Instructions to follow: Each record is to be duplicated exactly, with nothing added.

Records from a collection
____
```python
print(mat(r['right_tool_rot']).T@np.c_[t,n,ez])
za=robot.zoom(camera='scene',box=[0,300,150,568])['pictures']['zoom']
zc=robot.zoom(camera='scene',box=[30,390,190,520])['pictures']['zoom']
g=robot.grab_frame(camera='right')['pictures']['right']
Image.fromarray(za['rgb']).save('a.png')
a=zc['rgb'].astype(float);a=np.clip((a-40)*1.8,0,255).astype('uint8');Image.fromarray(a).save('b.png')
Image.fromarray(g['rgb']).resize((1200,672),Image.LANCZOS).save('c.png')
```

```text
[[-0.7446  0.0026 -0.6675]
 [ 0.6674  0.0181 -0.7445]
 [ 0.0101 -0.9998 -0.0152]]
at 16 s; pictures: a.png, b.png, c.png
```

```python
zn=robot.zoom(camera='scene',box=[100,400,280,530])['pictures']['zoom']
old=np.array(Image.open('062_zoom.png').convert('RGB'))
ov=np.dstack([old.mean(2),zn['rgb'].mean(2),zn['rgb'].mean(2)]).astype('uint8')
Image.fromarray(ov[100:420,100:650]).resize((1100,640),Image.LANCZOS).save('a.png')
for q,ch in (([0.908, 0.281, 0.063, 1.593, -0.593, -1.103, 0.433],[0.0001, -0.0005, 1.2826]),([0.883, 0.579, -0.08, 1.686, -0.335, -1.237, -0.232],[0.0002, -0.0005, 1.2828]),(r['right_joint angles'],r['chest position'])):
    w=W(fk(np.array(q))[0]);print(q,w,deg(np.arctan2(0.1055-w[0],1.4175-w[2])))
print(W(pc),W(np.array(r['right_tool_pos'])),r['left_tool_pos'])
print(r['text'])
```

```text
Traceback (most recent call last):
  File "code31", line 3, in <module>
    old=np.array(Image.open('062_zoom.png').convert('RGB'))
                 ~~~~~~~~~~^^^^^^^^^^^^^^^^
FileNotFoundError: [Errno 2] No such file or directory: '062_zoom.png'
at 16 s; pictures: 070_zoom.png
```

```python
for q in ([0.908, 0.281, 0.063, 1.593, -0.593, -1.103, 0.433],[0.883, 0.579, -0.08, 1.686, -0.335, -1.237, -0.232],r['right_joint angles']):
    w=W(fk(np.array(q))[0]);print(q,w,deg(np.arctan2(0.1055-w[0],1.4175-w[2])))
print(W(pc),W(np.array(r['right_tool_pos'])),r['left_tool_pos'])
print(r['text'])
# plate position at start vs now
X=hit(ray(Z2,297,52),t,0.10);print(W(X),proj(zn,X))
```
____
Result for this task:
```python
print(mat(r['right_tool_rot']).T@np.c_[t,n,ez])
za=robot.zoom(camera='scene',box=[0,300,150,568])['pictures']['zoom']
zc=robot.zoom(camera='scene',box=[30,390,190,520])['pictures']['zoom']
g=robot.grab_frame(camera='right')['pictures']['right']
Image.fromarray(za['rgb']).save('a.png')
a=zc['rgb'].astype(float);a=np.clip((a-40)*1.8,0,255).astype('uint8');Image.fromarray(a).save('b.png')
Image.fromarray(g['rgb']).resize((1200,672),Image.LANCZOS).save('c.png')
```

```text
[[-0.7446  0.0026 -0.6675]
 [ 0.6674  0.0181 -0.7445]
 [ 0.0101 -0.9998 -0.0152]]
at 16 s; pictures: a.png, b.png, c.png
```

```python
zn=robot.zoom(camera='scene',box=[100,400,280,530])['pictures']['zoom']
old=np.array(Image.open('062_zoom.png').convert('RGB'))
ov=np.dstack([old.mean(2),zn['rgb'].mean(2),zn['rgb'].mean(2)]).astype('uint8')
Image.fromarray(ov[100:420,100:650]).resize((1100,640),Image.LANCZOS).save('a.png')
for q,ch in (([0.908, 0.281, 0.063, 1.593, -0.593, -1.103, 0.433],[0.0001, -0.0005, 1.2826]),([0.883, 0.579, -0.08, 1.686, -0.335, -1.237, -0.232],[0.0002, -0.0005, 1.2828]),(r['right_joint angles'],r['chest position'])):
    w=W(fk(np.array(q))[0]);print(q,w,deg(np.arctan2(0.1055-w[0],1.4175-w[2])))
print(W(pc),W(np.array(r['right_tool_pos'])),r['left_tool_pos'])
print(r['text'])
```

```text
Traceback (most recent call last):
  File "code31", line 3, in <module>
    old=np.array(Image.open('062_zoom.png').convert('RGB'))
                 ~~~~~~~~~~^^^^^^^^^^^^^^^^
FileNotFoundError: [Errno 2] No such file or directory: '062_zoom.png'
at 16 s; pictures: 070_zoom.png
```

```python
for q in ([0.908, 0.281, 0.063, 1.593, -0.593, -1.103, 0.433],[0.883, 0.579, -0.08, 1.686, -0.335, -1.237, -0.232],r['right_joint angles']):
    w=W(fk(np.array(q))[0]);print(q,w,deg(np.arctan2(0.1055-w[0],1.4175-w[2])))
print(W(pc),W(np.array(r['right_tool_pos'])),r['left_tool_pos'])
print(r['text'])
# plate position at start vs now
X=hit(ray(Z2,297,52),t,0.10);print(W(X),proj(zn,X))
```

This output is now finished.